3/08/2010

Andy Warhol: The Last Decade at the Modern in Fort Worth

by Teresa Gubbins

FORT WORTH — Everyone knows Andy Warhol for his '60s silk-screens of Marilyn Monroe and Campbell's soup. But in the 10 years before he died in 1987, he went through a prolific spell of painting, and that’s documented in Andy Warhol: The Last Decade, which opened last week at the Modern Art Museum of Fort Worth.

The exhibit first premiered at the Milwaukee Art Museum last October; after it leaves Fort Worth in May, it'll go to Brooklyn. It contains 53 pieces, mostly self portraits, plus a series of paintings Warhol did that are based on Leonardo da Vinci’s Last Supper.

Some pieces in the exhibit are the Andy we know, such as the black-and-white version of the Campbell’s soup can and the 25-foot-long horizontal montage of celebrity portrait photographs. But the remainder of the works are newer abstract paintings and collaborations with young New York artists such as Jean-Michel Basquiat.


Museum patrons check out Andy Warhol's "Flowers"According to curator Joseph Ketner, Warhol was inspired to begin painting anew after attending the 1977 opening of the Centre Pompidou in Paris. He began his "Oxidation" paintings where he experimented with the effects of urine on metal; in order words, he pissed on his paintings.

He started the Last Supper series for Alexandre Iolas, a dealer whose gallery was located across from Santa maria delle Grazie, where da Vinci's original resides.

Some ascribe religious significance to Warhol’s painting of the Last Supper, saying that he was facing his own mortality and confronting his Catholicism, while others don’t find the Last Supper series any more religious than his pop pieces.

Either way, it's a treat to see such huge paintings hanging on a wall. One of the Last Supper paintings consists of two duplications of the original, side-by-side, and it seems to go on forever. The Modern does a skillful job of mounting the entire exhibit. (Alas, they forbid photo-taking; the photos here were snapped on the sly.) Nearly all of the works can be seen here, which is the installation in Milwaukee. If those photos are correct, it seems like Milwaukee hung the show more symmetrically. For example, in Milwaukee, the two Rorschach Test paintings hang side by side. But at the Modern, they’re opposite each other, across a long salon. If you gaze up at one, then turn around -- boo, you’re facing the other. It's a neat "gotcha."


Andy Warhol's "Self-Portrait (Strangulation)"Right at the entrance you’re greeted with a slice of Warholian wit: There’s an L-shaped salon covered with "Andy Warhol wallpaper", with a grid-like pattern of his head and shoulders.

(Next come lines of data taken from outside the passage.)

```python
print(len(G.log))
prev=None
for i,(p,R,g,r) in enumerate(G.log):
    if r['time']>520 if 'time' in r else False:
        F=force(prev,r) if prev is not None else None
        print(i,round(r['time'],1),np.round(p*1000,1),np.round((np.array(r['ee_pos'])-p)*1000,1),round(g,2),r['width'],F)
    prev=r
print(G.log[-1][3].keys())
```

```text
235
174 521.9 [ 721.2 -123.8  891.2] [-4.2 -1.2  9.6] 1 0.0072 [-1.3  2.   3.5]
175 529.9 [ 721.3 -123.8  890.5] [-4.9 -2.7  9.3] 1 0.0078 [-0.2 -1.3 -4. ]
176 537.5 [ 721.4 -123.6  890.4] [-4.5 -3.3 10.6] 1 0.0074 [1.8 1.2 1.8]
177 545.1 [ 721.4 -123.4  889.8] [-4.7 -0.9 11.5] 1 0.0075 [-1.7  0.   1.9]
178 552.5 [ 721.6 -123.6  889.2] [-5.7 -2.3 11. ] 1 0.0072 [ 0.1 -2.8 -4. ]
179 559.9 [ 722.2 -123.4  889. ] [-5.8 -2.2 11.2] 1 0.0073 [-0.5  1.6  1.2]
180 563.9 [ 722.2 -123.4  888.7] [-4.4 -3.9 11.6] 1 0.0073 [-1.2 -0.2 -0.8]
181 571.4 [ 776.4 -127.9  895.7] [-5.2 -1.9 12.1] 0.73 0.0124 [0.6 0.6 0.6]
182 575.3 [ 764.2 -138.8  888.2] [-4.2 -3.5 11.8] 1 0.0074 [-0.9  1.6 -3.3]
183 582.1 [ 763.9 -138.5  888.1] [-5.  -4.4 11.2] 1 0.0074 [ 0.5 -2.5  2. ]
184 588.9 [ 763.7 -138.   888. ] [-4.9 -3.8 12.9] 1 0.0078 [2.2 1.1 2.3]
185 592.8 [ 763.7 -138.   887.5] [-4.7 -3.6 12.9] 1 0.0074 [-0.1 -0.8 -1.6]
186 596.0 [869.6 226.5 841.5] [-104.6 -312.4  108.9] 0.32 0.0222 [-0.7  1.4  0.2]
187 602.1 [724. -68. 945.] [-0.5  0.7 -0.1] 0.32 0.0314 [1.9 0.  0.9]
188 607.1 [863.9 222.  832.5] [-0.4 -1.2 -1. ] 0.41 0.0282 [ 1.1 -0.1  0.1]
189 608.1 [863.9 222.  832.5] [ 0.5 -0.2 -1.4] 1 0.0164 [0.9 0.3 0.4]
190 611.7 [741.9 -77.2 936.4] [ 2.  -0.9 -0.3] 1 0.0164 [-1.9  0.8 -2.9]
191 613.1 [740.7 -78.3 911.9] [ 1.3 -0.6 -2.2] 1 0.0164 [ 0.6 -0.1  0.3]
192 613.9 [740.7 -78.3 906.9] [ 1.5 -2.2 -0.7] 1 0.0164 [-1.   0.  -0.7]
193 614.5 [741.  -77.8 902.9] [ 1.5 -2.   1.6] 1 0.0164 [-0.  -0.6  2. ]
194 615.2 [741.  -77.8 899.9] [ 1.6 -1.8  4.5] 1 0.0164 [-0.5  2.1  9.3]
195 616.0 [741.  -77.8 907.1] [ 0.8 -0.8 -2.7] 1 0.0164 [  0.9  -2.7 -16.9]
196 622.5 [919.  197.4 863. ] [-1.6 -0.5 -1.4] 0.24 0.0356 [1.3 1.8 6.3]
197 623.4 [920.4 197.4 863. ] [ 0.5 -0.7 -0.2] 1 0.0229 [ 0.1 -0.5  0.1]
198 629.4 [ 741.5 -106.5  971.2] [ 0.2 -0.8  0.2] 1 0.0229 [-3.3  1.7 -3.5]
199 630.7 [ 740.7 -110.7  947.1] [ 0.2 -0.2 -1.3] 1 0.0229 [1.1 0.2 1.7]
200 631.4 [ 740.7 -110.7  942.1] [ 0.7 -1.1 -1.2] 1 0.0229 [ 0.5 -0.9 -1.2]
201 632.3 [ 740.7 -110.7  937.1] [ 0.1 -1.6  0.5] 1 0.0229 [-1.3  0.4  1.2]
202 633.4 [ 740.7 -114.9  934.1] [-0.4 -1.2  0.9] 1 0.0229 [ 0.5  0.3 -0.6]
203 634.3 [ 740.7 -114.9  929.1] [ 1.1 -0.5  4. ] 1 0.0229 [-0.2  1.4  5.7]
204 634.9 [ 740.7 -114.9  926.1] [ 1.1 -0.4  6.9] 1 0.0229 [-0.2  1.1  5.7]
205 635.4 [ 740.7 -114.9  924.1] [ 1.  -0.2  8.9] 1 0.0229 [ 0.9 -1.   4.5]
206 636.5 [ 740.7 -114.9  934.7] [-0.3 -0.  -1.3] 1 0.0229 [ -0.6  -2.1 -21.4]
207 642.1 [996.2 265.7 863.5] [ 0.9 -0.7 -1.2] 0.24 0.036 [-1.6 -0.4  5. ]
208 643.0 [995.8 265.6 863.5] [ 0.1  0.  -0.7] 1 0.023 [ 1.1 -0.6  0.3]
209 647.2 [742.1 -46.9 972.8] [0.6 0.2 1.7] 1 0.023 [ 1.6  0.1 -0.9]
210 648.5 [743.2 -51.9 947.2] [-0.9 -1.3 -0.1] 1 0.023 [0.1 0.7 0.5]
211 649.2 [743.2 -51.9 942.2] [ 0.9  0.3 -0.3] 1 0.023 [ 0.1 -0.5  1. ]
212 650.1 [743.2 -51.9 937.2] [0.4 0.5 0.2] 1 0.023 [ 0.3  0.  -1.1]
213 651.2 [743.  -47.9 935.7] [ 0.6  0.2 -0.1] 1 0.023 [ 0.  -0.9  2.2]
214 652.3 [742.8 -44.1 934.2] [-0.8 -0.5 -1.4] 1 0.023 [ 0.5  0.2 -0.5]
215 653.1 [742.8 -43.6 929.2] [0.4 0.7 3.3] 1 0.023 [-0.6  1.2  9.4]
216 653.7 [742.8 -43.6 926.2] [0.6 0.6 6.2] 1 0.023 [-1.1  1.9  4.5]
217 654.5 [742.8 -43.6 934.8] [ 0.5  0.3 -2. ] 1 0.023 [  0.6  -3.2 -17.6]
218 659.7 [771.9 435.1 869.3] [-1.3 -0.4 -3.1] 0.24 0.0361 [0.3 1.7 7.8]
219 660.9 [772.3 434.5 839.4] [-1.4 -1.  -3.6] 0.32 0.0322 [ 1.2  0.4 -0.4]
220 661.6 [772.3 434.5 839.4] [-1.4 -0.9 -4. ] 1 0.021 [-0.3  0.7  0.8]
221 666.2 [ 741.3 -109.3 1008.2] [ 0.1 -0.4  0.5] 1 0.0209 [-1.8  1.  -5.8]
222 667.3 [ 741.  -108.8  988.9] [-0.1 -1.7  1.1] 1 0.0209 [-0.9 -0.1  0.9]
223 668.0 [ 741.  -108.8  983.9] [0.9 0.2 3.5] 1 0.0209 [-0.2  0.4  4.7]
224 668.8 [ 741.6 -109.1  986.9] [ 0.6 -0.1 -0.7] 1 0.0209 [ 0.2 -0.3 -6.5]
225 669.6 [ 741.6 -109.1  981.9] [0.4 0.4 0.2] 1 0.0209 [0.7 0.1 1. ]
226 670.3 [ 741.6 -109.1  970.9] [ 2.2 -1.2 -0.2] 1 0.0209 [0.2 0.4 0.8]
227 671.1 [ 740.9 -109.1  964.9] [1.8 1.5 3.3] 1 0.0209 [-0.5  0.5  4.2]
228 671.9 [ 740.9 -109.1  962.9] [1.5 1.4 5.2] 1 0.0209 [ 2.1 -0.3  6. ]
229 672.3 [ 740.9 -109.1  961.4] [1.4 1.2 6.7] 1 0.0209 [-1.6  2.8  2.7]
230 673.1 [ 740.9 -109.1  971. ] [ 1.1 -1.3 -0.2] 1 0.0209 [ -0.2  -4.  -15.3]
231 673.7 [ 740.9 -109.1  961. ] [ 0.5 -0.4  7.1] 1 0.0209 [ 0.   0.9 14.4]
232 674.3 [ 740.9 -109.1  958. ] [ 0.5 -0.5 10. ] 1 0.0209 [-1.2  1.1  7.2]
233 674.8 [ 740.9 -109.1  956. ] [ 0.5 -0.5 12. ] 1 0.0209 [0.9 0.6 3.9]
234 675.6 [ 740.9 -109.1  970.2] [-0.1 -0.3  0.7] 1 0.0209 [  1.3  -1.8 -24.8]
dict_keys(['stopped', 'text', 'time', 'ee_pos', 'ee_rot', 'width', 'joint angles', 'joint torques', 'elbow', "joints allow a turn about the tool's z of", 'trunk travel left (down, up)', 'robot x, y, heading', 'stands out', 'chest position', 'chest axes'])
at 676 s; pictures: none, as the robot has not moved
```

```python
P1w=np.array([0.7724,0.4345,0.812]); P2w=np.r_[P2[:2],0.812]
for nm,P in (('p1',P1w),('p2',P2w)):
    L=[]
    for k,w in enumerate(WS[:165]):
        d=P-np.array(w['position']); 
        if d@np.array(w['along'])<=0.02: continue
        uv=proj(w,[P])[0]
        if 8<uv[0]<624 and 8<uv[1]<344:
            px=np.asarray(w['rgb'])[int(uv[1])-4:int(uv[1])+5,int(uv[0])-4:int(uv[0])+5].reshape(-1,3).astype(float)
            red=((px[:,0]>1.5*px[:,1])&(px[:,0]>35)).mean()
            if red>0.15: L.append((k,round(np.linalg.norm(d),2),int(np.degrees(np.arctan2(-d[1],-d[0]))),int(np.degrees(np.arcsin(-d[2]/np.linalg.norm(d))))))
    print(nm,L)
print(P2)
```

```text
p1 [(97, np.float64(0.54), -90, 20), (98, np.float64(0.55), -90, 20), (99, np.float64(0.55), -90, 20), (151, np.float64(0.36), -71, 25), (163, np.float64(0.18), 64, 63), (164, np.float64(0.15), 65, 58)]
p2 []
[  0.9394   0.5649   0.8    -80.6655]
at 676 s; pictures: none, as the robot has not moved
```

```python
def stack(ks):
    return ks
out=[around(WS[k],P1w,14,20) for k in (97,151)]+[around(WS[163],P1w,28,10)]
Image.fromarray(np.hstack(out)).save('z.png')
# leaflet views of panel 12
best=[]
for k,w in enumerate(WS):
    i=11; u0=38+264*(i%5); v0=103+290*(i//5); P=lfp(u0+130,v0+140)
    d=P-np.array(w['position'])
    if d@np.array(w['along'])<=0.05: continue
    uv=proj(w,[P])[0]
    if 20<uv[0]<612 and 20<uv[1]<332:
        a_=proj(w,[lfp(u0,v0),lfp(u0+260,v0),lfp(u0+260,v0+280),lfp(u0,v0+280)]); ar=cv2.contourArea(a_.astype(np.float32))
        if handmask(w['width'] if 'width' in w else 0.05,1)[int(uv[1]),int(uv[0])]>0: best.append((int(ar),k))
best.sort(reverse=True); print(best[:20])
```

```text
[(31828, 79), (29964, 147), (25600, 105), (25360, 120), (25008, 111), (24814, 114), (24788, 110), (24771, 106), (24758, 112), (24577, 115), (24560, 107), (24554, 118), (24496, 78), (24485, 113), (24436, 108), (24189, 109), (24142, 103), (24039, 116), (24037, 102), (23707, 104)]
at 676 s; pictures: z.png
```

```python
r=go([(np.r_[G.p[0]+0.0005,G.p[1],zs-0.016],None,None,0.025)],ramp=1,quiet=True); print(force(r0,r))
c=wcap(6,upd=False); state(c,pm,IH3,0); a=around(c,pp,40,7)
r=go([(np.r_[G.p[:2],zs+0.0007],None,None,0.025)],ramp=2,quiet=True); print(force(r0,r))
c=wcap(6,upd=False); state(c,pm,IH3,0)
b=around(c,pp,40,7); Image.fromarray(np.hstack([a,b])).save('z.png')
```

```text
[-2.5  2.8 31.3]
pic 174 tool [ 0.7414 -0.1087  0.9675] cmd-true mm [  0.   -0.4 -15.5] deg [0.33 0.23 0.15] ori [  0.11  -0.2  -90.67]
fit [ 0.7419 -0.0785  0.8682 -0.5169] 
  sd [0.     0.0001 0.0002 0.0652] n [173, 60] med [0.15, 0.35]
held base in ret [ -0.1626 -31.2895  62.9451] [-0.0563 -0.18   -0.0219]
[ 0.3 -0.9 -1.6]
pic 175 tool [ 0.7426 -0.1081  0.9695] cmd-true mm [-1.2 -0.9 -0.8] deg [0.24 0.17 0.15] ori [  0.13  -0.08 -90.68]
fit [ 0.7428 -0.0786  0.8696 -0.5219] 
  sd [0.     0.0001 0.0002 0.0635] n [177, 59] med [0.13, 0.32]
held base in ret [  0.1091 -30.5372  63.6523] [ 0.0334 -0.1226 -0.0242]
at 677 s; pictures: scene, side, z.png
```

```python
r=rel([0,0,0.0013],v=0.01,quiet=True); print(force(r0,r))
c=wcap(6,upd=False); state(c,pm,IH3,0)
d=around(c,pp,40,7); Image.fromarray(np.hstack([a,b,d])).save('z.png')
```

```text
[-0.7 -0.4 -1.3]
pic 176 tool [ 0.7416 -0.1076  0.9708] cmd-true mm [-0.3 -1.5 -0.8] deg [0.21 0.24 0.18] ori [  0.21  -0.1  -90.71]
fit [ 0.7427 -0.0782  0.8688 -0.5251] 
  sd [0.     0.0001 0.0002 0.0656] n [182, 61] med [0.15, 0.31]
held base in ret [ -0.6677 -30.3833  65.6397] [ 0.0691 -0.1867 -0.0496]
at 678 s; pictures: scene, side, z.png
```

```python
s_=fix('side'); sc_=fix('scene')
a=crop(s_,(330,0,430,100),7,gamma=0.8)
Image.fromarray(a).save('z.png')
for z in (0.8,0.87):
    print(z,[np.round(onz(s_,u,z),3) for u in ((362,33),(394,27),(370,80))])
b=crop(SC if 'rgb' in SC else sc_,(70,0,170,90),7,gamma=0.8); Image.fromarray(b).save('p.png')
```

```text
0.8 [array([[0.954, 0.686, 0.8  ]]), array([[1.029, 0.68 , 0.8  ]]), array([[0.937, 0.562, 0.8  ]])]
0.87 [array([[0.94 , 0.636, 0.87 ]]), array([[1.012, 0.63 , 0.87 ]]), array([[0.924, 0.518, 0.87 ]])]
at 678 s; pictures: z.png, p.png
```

Other paintings are then hung on top of the wallpaper, including Self-Portrait (Strangulation), a polyptych with 10 images of Andy’s head and a pair of hands wrapped around his neck. The juxtaposition of the Strangulation self-portrait on top of the self-portrait wallpaper is enough to bring a smile.

As part of the exhibit, a TV broadcasts Warhol's cable-TV interview shows Andy Warhol's TV and Andy Warhol's Fifteen Minutes, where he drones on and on about trivial things with his interview subjects or else shoots pretty people. A note on the wall explains that he was being deliberately anti-intellectual, but I had the same reaction this person had: It made me think we have Warhol to blame for the empty-headed state of TV today.